Кое-что ему удалось сбыть за бесценок или отдать за постой, а остальное пришлось бросить.
Теперь он ехал сравнительно налегке. У него нашлось место для матери Виктора — Веры Петровны Гоголевой, очень понравившейся Любови Матвеевне веселостью характера и умением не падать духом в трудные минуты.
Сидор считал Тобольск последним городом, дальше которого отступать не будут. Отсюда после передышки вместе с японской армией Колчак пройдет всю Расею «наскрозь до Дермаии». Так ему говорили не двое, не трое, а множество знающих беженцев из господ и богатых людей.
Двести восемьдесят верст от Тюмени до Тобольска не такое уж большое расстояние, если путник едет на перекладных.
Непреловы ехали на измученных лошадях, прошедших от Мильвы свыше тысячи верст. Дорога с дневками заняла почти десять дней. Плывущие на лодке и ночующие в ней, боясь потерять ее, опередили своих матерей. И если б не сказочные берега Тобола, где можно и теперь охотиться луком и стрелами, где неизвестные, могучие, похожие на тополя деревья образуют в самом прямом смысле волшебные светлые леса, которые манят вглубь и пугают звонким шелестом листьев, которые кажутся вычеканенными из какого-то темно-зеленого металла, то дорога была бы короче.
Не побывать в таком лесу невозможно.
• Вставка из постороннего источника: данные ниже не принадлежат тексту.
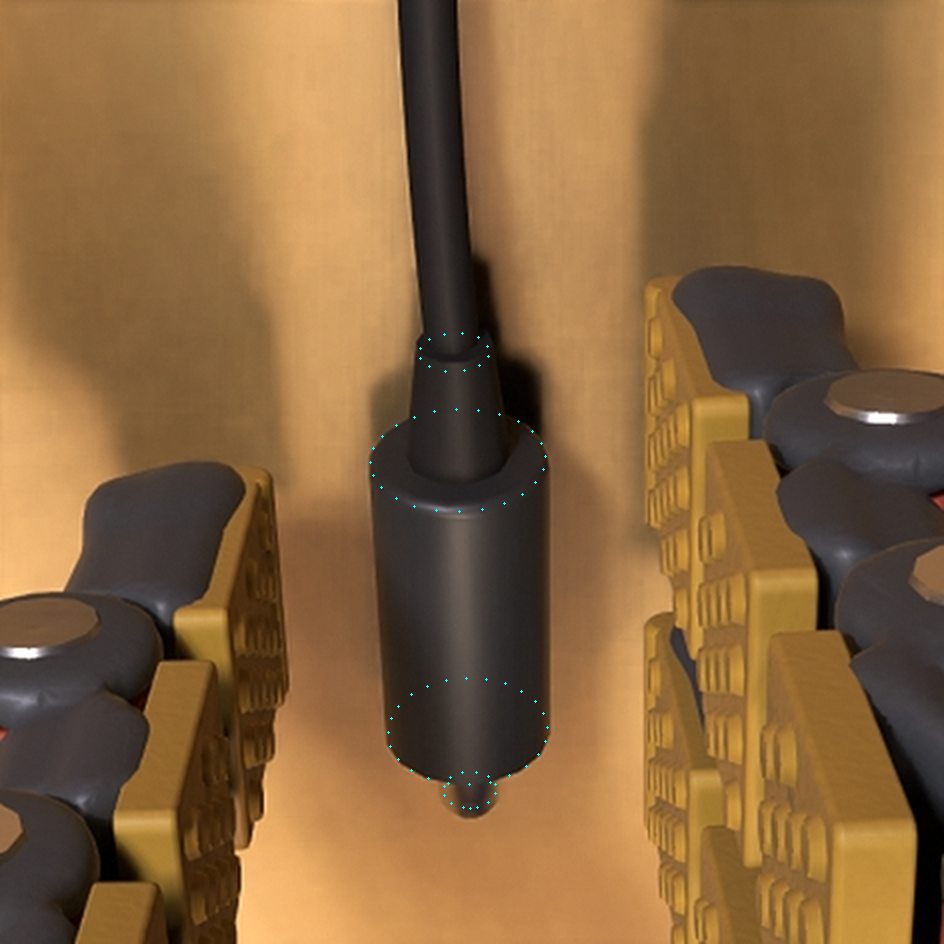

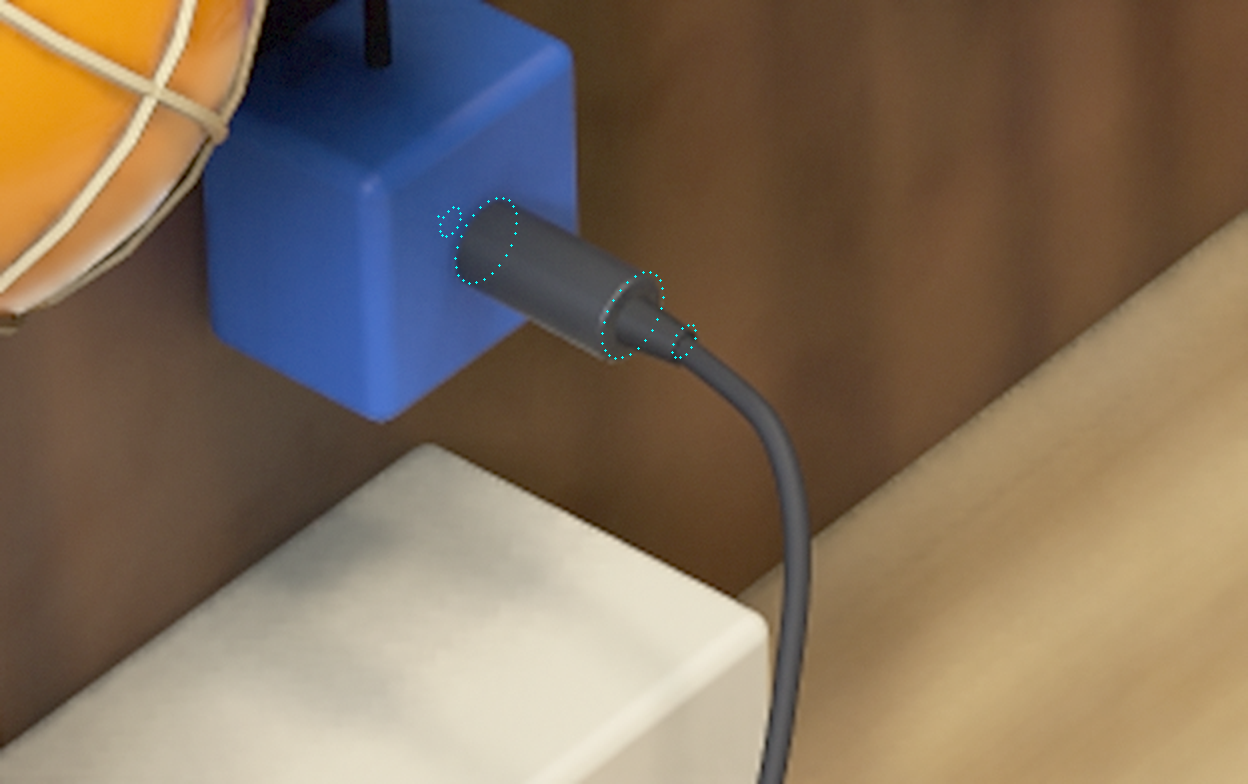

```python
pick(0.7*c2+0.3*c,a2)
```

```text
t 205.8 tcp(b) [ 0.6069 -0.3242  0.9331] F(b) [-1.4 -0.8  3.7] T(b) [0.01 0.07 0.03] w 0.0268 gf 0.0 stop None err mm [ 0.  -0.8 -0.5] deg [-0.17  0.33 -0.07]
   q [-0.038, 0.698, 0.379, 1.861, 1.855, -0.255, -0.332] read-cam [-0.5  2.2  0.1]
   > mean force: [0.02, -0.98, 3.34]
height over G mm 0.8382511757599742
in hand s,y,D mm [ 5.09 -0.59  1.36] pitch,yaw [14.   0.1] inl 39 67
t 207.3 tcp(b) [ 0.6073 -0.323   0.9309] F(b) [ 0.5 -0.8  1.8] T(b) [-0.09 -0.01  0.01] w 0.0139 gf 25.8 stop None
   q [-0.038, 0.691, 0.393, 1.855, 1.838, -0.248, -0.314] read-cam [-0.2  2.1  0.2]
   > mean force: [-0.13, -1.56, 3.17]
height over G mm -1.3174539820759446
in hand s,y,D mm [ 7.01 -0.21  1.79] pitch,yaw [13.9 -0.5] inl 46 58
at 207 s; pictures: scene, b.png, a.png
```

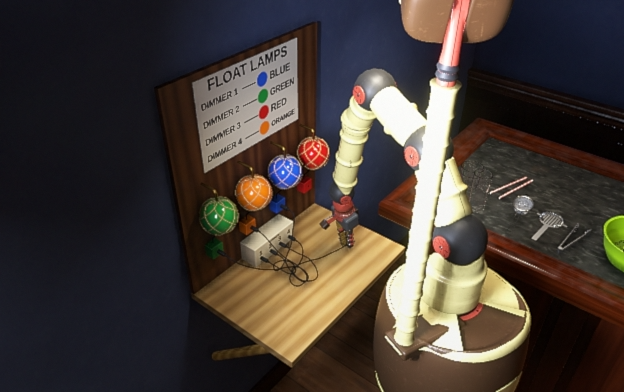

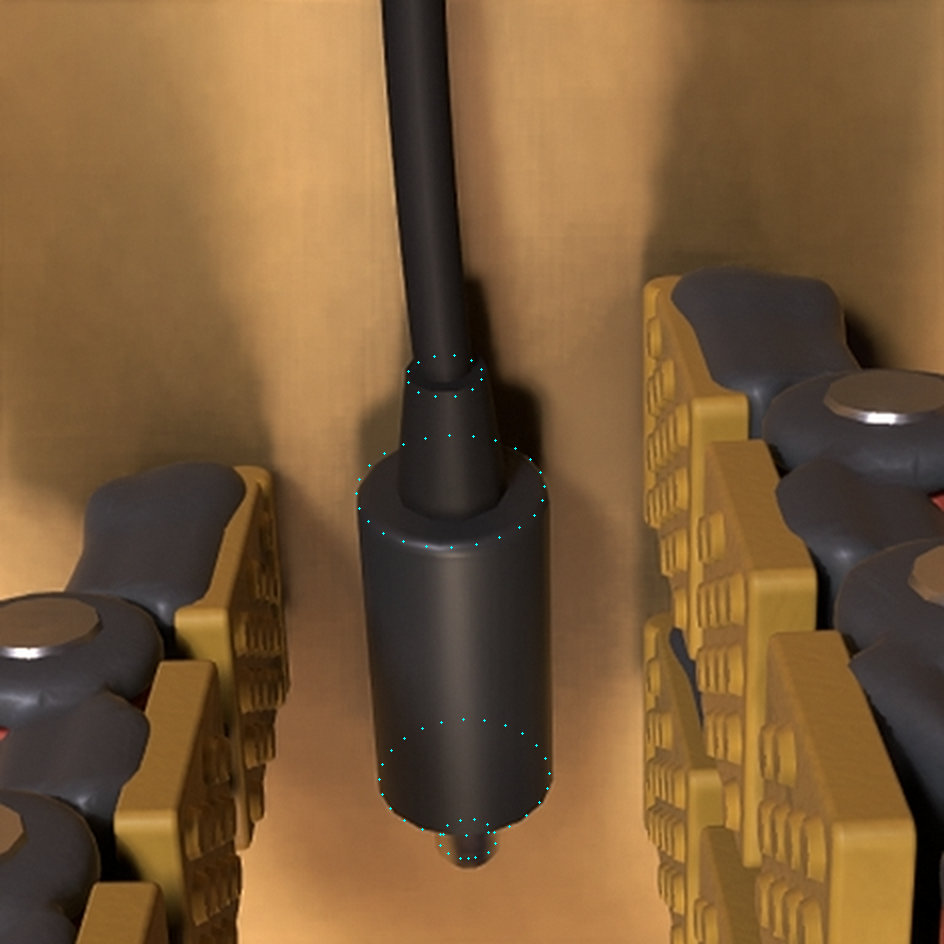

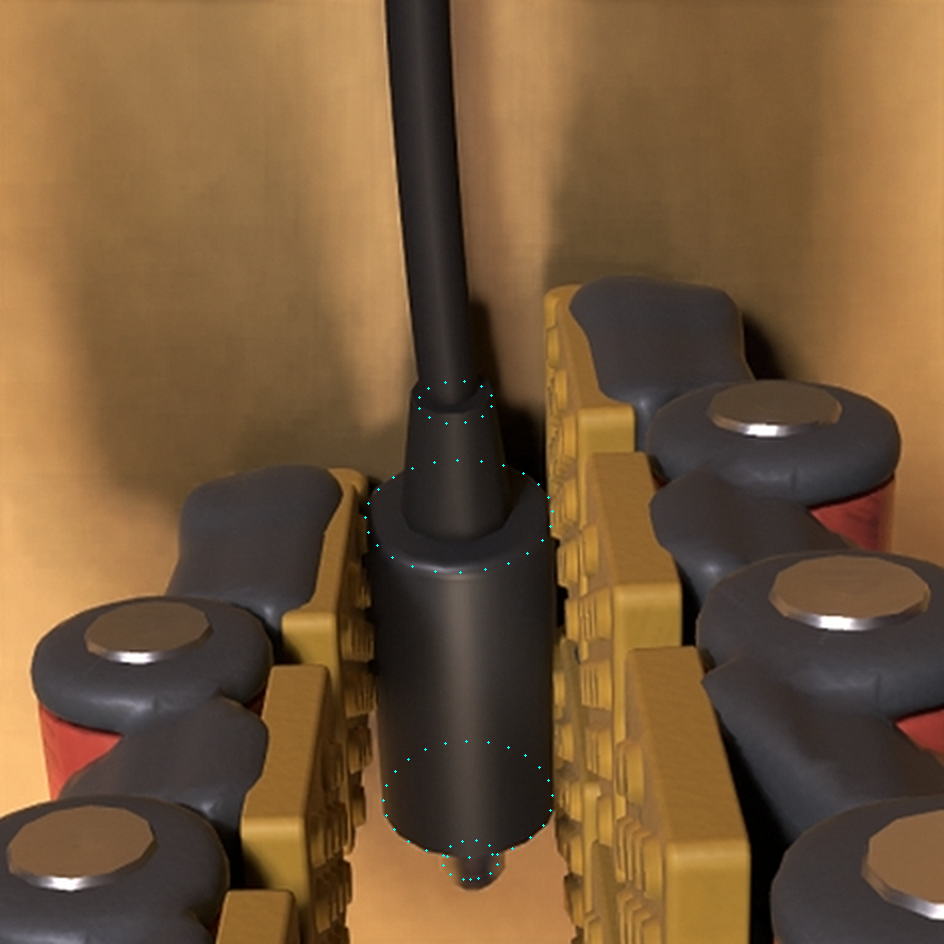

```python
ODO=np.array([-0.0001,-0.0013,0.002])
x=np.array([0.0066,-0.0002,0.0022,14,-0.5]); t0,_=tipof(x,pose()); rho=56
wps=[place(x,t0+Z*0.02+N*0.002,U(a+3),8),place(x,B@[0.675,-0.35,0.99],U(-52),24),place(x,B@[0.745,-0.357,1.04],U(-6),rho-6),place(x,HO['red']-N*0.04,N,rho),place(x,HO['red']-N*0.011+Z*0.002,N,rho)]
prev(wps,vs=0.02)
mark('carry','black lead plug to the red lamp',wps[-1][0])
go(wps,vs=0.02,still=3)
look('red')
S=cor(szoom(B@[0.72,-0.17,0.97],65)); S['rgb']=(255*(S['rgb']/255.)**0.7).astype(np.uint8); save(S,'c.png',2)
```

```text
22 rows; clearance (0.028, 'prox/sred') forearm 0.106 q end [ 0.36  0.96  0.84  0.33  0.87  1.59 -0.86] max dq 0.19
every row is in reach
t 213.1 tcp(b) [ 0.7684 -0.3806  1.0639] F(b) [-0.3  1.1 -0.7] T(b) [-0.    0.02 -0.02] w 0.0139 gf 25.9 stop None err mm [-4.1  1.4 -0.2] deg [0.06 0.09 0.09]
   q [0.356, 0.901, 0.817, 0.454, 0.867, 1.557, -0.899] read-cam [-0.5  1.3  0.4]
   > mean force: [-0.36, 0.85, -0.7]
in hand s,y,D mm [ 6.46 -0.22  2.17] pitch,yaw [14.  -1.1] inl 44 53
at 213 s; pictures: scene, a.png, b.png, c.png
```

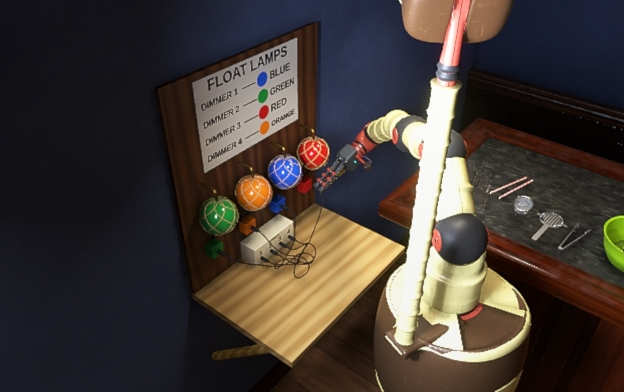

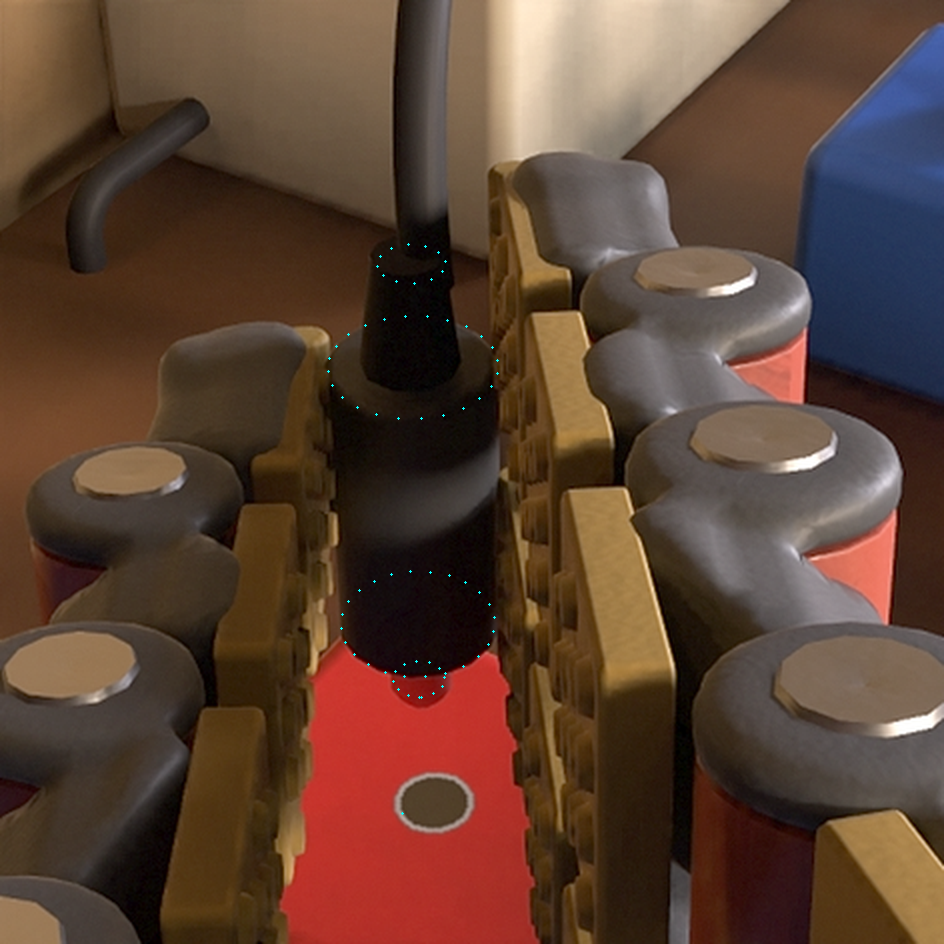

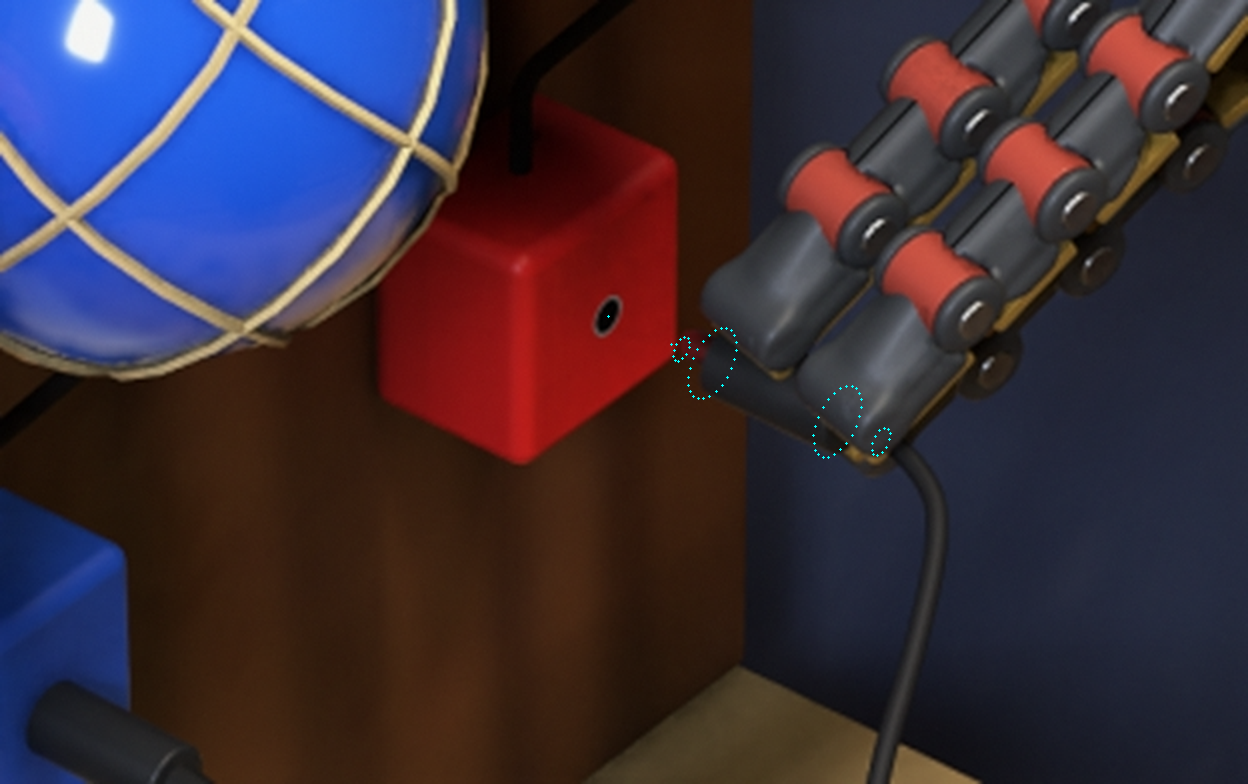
Невозможно также не причалить к чистой, по-особому выглядящей татарской деревне с деревянной мечетью, с обычаями и традициями, которые сохранились с времен Кучума и Маметкула. Здесь закрывают платком лицо молодые женщины, не говорят с мужчинами, не потому что они не знают русского языка, а потому что этого не положено. Зато мужчины и старухи гостеприимны и хлебосольны до невозможности. Девушки-татарки хотя и закрывают кромкой платка свои лица, но закрывают так, чтобы ослепить «нечаянным» поворотом головы и деланно пугливым взглядом. Кто знает, что у них на душе. Старик, угощавший чаем Маврикия и всех остальных, сказал:
— Наши девчонки очень любят, когда их воруют.
И ничего в этом нет удивительного. Живя на глухом берегу Тобола, они не могут не знать, что, кроме деревни, где они живут, есть большой мир, города. Мимо их деревни из этого мира проходят пароходы. И на них другие люди, живущие совсем не такой жизнью, как они. Поэтому быть украденной единственная возможность оказаться в большом мире, пока еще закон не сделал тебя одной из жен какого-то неизвестного и, может быть, старого человека.